Penikaman massal tersebut, salah satu serangan terburuk terhadap anak-anak dalam sejarah Inggris baru-baru ini, tidak dianggap sebagai insiden teroris karena para detektif tidak menemukan bukti bahwa tindakan tersebut dimotivasi oleh agama, politik atau ideologi.
Penyelidikan publik akan mengkaji peluang yang hilang untuk menghentikan Rudakubana, yang tiga kali dirujuk ke Prevent, program kontra-ekstremisme pemerintah, yang tidak percaya bahwa ia merupakan ancaman.
Kini terungkap bahwa Rudakubana ditangkap dengan pisau di dalam bus dua tahun sebelum serangan di Southport. Namun, alih-alih menangkapnya, polisi malah membawa pulang Rudakubana dan menyarankan ibunya untuk menjauhkan pisau darinya.
Dua bulan kemudian, pada Mei 2022, orang tuanya memohon bantuan polisi untuk menangani remaja tersebut karena perilakunya kembali meningkat. Setiap kali kasusnya dibawa ke petugas perlindungan setempat.
Rudakubana mengamuk dengan pisau di kelas dansa di Southport, yang berlangsung pada minggu pertama liburan sekolah, setelah membeli dua pisau berukuran 20cm di Amazon beberapa hari sebelumnya.

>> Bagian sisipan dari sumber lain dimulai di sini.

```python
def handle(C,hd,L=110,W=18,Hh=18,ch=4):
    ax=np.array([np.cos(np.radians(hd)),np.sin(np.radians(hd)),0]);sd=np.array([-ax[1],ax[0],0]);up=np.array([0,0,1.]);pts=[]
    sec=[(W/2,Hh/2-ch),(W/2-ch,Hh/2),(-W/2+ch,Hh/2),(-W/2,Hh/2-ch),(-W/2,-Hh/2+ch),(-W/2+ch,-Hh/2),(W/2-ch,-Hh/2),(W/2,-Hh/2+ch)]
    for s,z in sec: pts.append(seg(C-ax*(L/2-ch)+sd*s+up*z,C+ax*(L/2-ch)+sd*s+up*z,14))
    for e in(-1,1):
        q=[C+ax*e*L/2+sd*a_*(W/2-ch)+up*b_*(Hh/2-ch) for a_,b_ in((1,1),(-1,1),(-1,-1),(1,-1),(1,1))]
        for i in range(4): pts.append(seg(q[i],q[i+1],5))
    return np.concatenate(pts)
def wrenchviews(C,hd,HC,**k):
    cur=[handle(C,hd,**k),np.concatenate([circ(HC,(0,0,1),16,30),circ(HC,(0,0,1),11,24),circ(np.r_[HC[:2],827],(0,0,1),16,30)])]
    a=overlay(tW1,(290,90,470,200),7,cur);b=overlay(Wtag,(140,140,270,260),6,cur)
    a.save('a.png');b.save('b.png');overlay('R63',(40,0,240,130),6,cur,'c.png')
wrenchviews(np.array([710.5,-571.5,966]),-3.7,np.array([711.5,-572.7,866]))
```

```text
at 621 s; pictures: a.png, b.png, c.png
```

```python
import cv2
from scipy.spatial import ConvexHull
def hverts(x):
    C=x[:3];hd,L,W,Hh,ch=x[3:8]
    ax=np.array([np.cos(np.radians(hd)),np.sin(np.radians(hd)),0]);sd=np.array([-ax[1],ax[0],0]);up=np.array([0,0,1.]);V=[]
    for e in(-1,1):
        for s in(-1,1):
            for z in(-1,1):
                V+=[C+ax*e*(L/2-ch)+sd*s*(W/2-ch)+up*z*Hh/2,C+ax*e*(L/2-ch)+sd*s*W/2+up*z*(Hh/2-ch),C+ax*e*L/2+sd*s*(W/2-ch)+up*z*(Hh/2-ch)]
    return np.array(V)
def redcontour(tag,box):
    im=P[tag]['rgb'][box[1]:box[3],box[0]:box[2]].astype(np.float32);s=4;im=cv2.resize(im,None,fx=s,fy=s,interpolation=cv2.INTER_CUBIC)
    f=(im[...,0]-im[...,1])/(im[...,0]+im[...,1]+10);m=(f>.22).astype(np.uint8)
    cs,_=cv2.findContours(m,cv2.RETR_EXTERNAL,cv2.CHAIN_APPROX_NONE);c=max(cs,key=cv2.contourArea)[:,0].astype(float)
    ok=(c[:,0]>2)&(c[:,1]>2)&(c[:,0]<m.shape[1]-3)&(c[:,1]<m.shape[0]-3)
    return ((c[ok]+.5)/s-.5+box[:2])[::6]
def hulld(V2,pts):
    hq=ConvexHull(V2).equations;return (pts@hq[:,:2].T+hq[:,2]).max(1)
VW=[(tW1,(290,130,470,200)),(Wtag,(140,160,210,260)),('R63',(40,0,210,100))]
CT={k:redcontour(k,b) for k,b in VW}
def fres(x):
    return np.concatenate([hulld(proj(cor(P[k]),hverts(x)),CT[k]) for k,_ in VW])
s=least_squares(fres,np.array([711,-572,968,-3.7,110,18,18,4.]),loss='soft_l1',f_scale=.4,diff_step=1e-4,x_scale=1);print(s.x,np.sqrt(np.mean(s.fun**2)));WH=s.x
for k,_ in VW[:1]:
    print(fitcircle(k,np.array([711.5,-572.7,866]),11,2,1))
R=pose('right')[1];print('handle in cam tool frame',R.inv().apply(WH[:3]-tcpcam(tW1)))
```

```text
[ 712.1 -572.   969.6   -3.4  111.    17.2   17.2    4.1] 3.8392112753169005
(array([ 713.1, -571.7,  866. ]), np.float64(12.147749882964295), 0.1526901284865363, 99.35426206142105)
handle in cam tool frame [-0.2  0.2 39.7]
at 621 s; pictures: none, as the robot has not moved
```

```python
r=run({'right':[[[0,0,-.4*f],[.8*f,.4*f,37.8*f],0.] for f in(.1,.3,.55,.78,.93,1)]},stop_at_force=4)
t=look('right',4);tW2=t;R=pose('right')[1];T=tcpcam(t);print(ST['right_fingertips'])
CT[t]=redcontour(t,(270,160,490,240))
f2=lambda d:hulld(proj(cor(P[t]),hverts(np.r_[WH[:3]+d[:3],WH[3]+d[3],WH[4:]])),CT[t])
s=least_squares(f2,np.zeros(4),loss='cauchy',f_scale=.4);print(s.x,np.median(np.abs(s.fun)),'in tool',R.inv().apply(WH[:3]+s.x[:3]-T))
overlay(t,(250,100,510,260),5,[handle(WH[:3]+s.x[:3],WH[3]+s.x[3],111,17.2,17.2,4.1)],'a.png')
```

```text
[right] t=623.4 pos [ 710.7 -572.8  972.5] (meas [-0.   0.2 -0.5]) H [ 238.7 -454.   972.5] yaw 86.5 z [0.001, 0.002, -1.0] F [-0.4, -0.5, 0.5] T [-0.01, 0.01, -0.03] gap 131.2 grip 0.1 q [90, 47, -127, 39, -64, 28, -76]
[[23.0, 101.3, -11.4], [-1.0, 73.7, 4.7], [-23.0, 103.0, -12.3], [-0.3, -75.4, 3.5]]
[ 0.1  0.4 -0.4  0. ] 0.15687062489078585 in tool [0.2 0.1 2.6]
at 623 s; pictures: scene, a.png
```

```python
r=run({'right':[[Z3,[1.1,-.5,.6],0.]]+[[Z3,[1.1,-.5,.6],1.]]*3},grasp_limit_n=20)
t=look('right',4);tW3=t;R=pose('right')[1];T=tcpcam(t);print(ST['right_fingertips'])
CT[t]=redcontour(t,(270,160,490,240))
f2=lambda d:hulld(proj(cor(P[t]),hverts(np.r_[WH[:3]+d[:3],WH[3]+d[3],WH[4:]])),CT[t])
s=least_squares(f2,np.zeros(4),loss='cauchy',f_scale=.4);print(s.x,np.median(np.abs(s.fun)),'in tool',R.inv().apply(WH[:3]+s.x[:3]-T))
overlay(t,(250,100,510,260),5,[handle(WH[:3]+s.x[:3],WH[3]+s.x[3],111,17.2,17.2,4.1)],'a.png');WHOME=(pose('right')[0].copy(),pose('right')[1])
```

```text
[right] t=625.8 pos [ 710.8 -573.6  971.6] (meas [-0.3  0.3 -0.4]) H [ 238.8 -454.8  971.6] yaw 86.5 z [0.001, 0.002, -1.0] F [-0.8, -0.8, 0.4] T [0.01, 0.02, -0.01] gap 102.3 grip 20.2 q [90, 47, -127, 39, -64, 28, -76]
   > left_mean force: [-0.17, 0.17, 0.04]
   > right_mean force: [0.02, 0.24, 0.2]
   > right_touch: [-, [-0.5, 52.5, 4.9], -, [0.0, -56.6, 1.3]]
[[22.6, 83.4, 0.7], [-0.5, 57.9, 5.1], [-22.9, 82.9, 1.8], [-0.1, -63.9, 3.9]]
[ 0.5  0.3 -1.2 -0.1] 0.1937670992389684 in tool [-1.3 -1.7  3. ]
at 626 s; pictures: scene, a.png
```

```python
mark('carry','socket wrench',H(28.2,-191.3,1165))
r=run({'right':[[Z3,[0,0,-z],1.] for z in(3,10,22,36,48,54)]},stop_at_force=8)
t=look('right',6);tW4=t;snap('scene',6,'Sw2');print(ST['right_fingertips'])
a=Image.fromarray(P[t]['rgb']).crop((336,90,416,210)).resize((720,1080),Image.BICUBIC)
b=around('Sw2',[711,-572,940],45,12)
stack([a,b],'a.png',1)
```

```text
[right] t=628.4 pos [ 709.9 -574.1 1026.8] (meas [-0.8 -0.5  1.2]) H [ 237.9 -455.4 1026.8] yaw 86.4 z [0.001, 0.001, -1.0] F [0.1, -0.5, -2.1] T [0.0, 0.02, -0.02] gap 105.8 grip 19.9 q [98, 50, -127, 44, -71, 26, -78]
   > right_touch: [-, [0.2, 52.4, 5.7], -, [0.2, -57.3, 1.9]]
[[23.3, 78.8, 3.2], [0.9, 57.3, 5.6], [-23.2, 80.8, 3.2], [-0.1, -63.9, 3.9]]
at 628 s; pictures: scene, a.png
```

Pembunuhnya tidak berada di pengadilan untuk mendengarkan perkataan korbannya. Orang tua dari seorang gadis yang menderita luka yang mengancam nyawa setelah diserang dua kali oleh Rudakubana membandingkan kejadian tersebut dengan “zona perang”.
“Ada seorang gadis tergeletak di tanah mengenakan pakaian yang sama dengan putrinya, namun lukanya sangat parah sehingga dia tidak mengenalinya,” kata Deere tentang ayah gadis tersebut. “Dia harus bertanya pada gadis kecil ini apakah dia punya saudara laki-laki dan siapa namanya.” Dia menjawab.”
Orang tuanya mengatakan itu adalah “salah satu dari banyak momen yang menghantui kami berdua.”
Serena Kennedy, kepala polisi Merseyside, menggambarkan tindakan Rudakubana sebagai serangan yang “kejam” dan “sadis” dan menambahkan: Saya tahu bahwa hukuman dan hukuman hari ini tidak akan menghilangkan penderitaan dan trauma yang dialami para korban dan keluarga mereka. . , bagaimana bisa?
“Peristiwa ini telah berdampak dan akan terus berdampak pada para korban dan kehidupan mereka setiap hari selamanya.”